コラム:漱石の主治医・森成麟造と考古学そして東北大学 (柳原敏昭)
1910年8月、静岡県修善寺温泉に療養中の夏目漱石(1867―1916)は大量吐血し、しばらく生死の境をさまよいます。文学史上、「修善寺の大患」と呼ばれるできごとです。このとき治療に当たったのが森成麟造(もりなりりんぞう)(1884―1955)という青年医師です。森成は東北大学の前身校のひとつ仙台医学専門学校の出身で、「大患」直前に漱石が入院していた東京の長与胃腸病院の勤務医でした。治療の甲斐あって、漱石は一命を取り留めます。修善寺での森成の奮闘ぶりは、小宮豊隆「修善寺日記」などに記されているところです。小宮豊隆(1884―1966)は漱石門下の筆頭格で、後に東北帝国大学法文学部の教授となり、ドイツ文学を講じました。東北大学が誇る「漱石文庫」は、小宮の附属図書館長時代に受け入れたものです(1943・44年搬入)。
森成はその後、郷里に程近い新潟県高田市(現上越市)で開業することになります。漱石は、東京を去る森成のために自邸で送別会を開いています。その折の漱石の家族と門下生がずらりと並んだ記念写真も残っています。両者の親交は続き、漱石が森成の招きで高田市を訪問したこともあります。以上述べたようなことをテーマとして、2023年春から夏にかけて、新宿区立漱石山房記念館では、テーマ展示「漱石・修善寺の大患と主治医・森成麟造」を行っています。
郷里における森成は、医師であるとともに地方文化人として様々な顔を持っていました。
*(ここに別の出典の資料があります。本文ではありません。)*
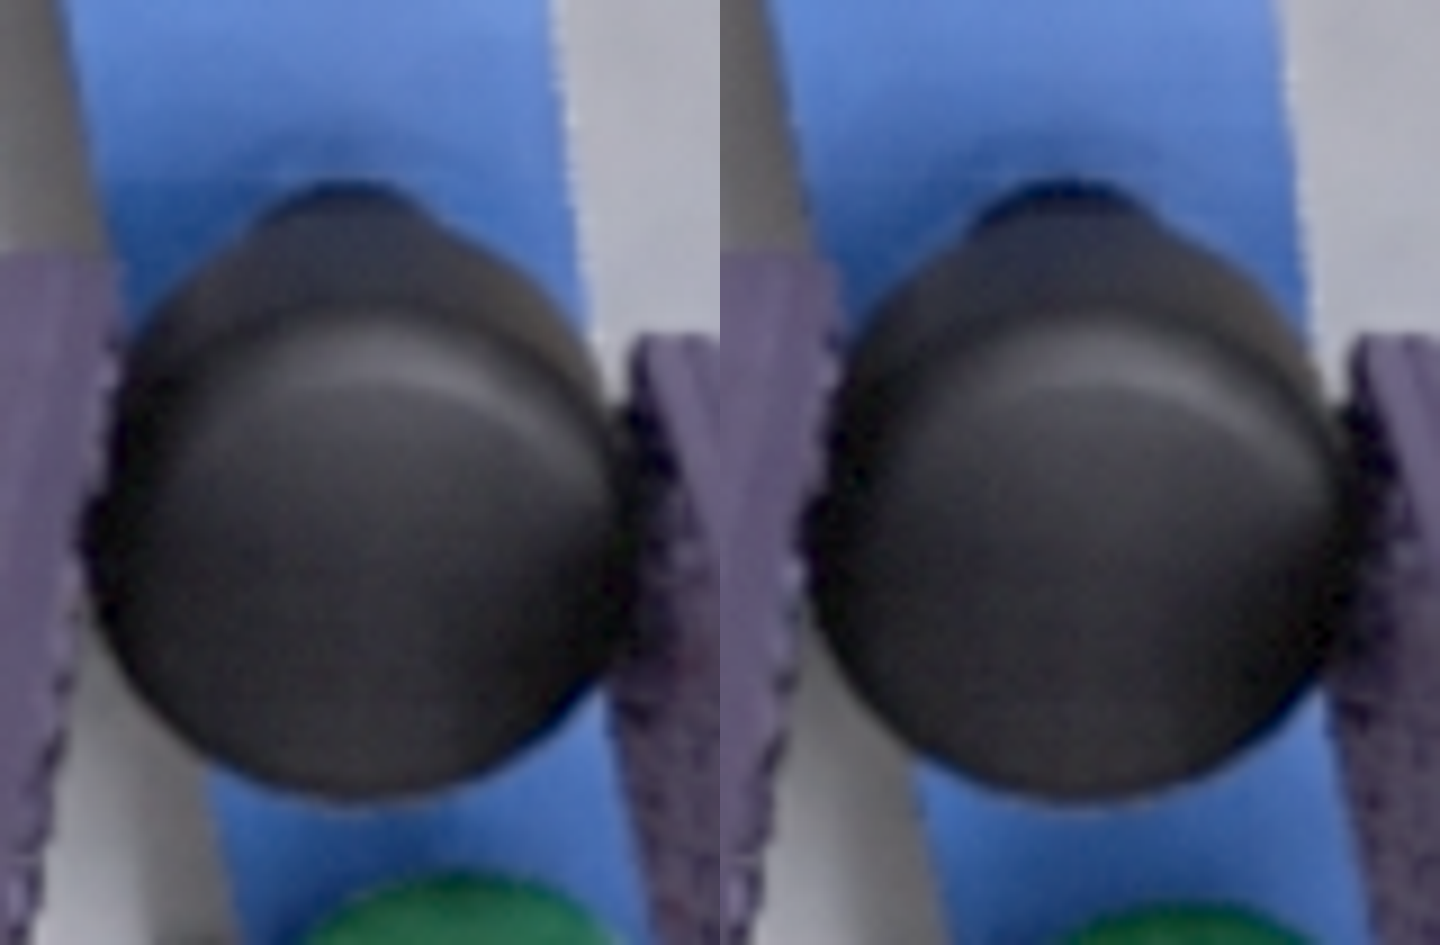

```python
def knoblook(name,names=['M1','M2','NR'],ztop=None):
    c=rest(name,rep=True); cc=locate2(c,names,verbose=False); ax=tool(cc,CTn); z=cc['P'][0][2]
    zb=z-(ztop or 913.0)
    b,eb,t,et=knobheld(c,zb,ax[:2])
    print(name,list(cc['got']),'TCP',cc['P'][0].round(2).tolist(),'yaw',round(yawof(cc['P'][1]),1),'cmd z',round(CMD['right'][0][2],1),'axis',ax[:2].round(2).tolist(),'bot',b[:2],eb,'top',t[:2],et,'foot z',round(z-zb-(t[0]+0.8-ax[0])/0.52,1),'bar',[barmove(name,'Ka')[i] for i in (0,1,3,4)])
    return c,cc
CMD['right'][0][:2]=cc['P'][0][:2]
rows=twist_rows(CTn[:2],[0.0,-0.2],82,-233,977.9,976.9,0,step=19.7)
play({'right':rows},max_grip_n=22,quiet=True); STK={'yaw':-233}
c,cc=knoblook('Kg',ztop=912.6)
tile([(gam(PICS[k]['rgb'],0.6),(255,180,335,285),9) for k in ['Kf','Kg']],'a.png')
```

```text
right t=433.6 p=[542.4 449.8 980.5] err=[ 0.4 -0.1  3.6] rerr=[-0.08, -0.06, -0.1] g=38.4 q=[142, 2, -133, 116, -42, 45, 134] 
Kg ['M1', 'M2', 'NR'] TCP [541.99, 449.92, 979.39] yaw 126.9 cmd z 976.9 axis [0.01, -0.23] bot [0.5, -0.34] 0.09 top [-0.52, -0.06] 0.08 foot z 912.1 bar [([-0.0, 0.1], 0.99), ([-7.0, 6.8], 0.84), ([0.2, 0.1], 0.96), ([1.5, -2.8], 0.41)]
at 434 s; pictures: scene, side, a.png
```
そのひとつが考古学愛好者、考古遺物コレクターとしての顔です。推されて、上越考古学会の会長にも就いています。
その森成のコレクションや上越考古学会に熱いまなざしを注いでいた東北帝国大学の教員がいました。法文学部国史研究室(現文学研究科日本史研究室)の喜田貞吉(1871―1939)です。喜田は古代史と考古学が専門で、1925年に奥羽史料調査部(文学研究科東北文化研究室の前身)を立ち上げ、東北地方および北海道・新潟県を範囲として調査・研究を進めていました。喜田は何度か森成の自宅を訪ね、考古遺物を見学したり、共に周辺の遺跡の調査に出向いたりしています。調査の合間には、仙台や漱石・小宮のことも話題にしていたに違いありません。森成については東北地方に愛着をもっていたという証言もあります(「森成先生の思い出を語る座談会」、『頸城文化』8、1955年)。森成のコレクションは現在、上越市立歴史博物館に収蔵され、2022年夏には企画展「森成麟造―上越考古学の先覚者―」が開催されました。
このように森成麟造という人物に注目すると、夏目漱石、小宮豊隆、喜田貞吉といった人々をつなぐ糸が絡み合い、東北大学とも結びついていたことが見えてきます。人の縁とは不思議なものです。蛇足ながら、筆者は森成が出た高校(当時は旧制中学校)の卒業生です。 (東北大学大学院文学研究科)
*参考文献:企画展図録『森成麟造―上越考古学の先覚者―』(上越市立歴史博物館、2022年)。
上越市立歴史博物館の企画展図録『森成麟造―上越考古学の先覚者―』表紙。写っている人物が森成麟造。掲載にあたっては同館の了解を得た。